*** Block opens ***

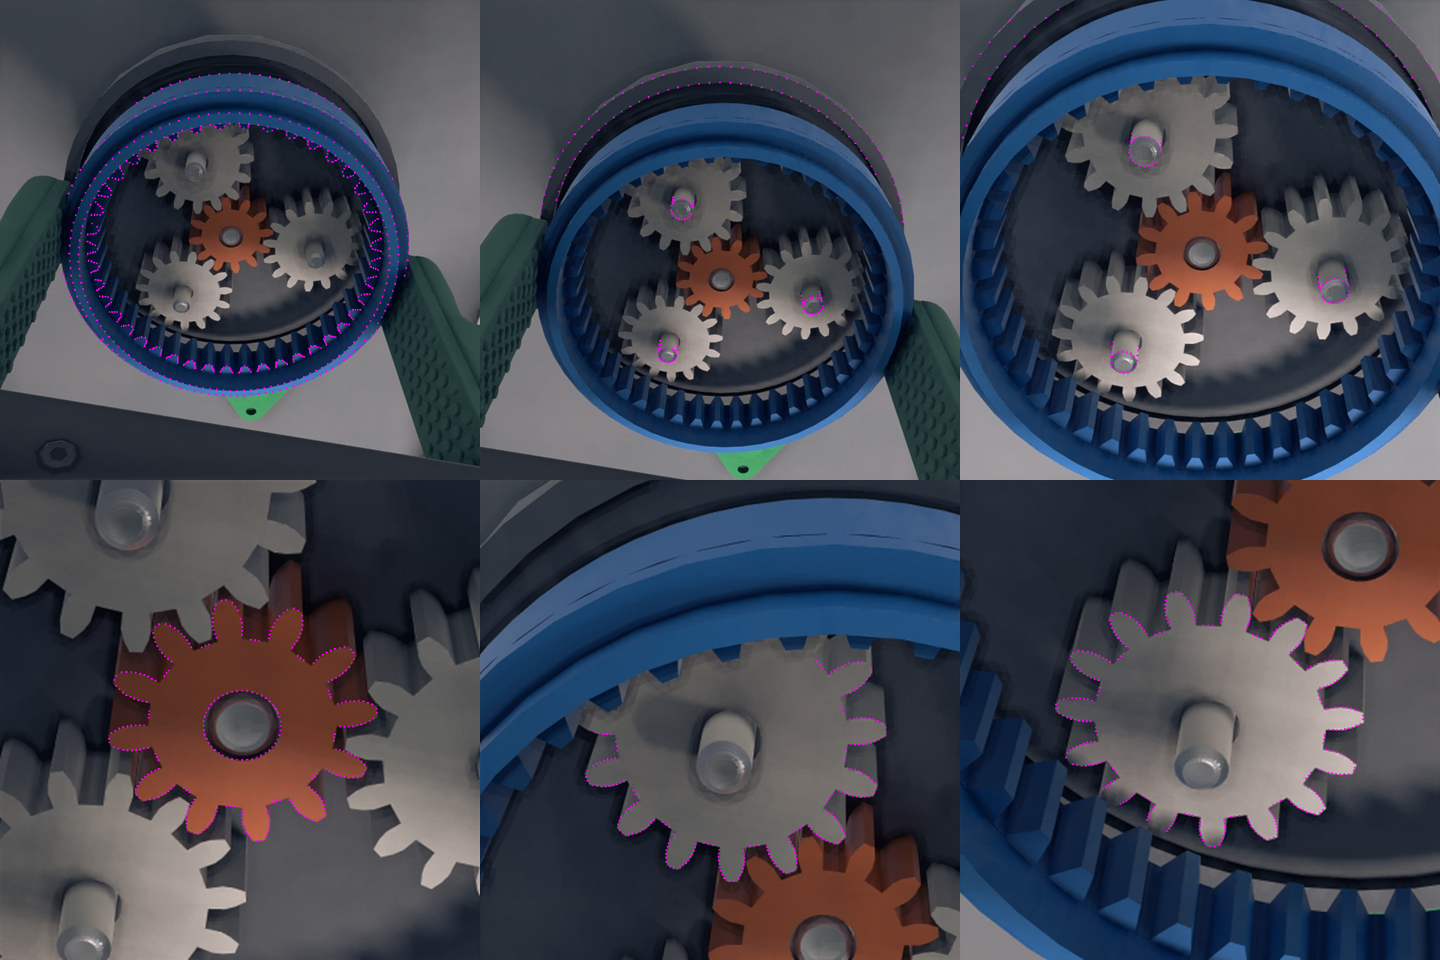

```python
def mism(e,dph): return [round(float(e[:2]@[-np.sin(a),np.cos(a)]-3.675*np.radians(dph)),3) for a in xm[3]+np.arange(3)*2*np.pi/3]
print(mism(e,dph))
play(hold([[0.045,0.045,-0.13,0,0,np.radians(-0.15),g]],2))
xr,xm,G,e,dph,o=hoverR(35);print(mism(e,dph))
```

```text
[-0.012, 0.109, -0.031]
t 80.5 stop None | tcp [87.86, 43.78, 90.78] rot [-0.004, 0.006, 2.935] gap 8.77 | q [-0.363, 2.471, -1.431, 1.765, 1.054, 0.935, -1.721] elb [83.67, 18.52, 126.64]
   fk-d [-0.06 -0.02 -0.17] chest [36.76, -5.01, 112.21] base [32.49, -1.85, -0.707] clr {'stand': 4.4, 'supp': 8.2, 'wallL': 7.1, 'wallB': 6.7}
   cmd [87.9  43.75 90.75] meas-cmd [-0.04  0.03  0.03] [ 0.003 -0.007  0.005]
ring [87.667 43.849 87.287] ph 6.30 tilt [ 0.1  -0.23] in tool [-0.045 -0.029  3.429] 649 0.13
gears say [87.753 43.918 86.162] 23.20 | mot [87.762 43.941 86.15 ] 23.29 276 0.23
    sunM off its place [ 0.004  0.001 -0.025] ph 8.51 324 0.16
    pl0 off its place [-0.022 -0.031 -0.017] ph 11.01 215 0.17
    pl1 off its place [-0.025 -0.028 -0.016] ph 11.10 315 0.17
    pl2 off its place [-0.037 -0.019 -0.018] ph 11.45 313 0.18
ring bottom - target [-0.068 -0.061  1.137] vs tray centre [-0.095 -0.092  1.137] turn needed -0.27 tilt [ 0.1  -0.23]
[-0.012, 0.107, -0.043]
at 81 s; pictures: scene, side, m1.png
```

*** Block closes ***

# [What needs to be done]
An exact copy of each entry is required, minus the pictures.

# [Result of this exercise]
```python
def mism(e,dph): return [round(float(e[:2]@[-np.sin(a),np.cos(a)]-3.675*np.radians(dph)),3) for a in xm[3]+np.arange(3)*2*np.pi/3]
print(mism(e,dph))
play(hold([[0.045,0.045,-0.13,0,0,np.radians(-0.15),g]],2))
xr,xm,G,e,dph,o=hoverR(35);print(mism(e,dph))
```

```text
[-0.012, 0.109, -0.031]
t 80.5 stop None | tcp [87.86, 43.78, 90.78] rot [-0.004, 0.006, 2.935] gap 8.77 | q [-0.363, 2.471, -1.431, 1.765, 1.054, 0.935, -1.721] elb [83.67, 18.52, 126.64]
   fk-d [-0.06 -0.02 -0.17] chest [36.76, -5.01, 112.21] base [32.49, -1.85, -0.707] clr {'stand': 4.4, 'supp': 8.2, 'wallL': 7.1, 'wallB': 6.7}
   cmd [87.9  43.75 90.75] meas-cmd [-0.04  0.03  0.03] [ 0.003 -0.007  0.005]
ring [87.667 43.849 87.287] ph 6.30 tilt [ 0.1  -0.23] in tool [-0.045 -0.029  3.429] 649 0.13
gears say [87.753 43.918 86.162] 23.20 | mot [87.762 43.941 86.15 ] 23.29 276 0.23
    sunM off its place [ 0.004  0.001 -0.025] ph 8.51 324 0.16
    pl0 off its place [-0.022 -0.031 -0.017] ph 11.01 215 0.17
    pl1 off its place [-0.025 -0.028 -0.016] ph 11.10 315 0.17
    pl2 off its place [-0.037 -0.019 -0.018] ph 11.45 313 0.18
ring bottom - target [-0.068 -0.061  1.137] vs tray centre [-0.095 -0.092  1.137] turn needed -0.27 tilt [ 0.1  -0.23]
[-0.012, 0.107, -0.043]
at 81 s; pictures: scene, side, m1.png
```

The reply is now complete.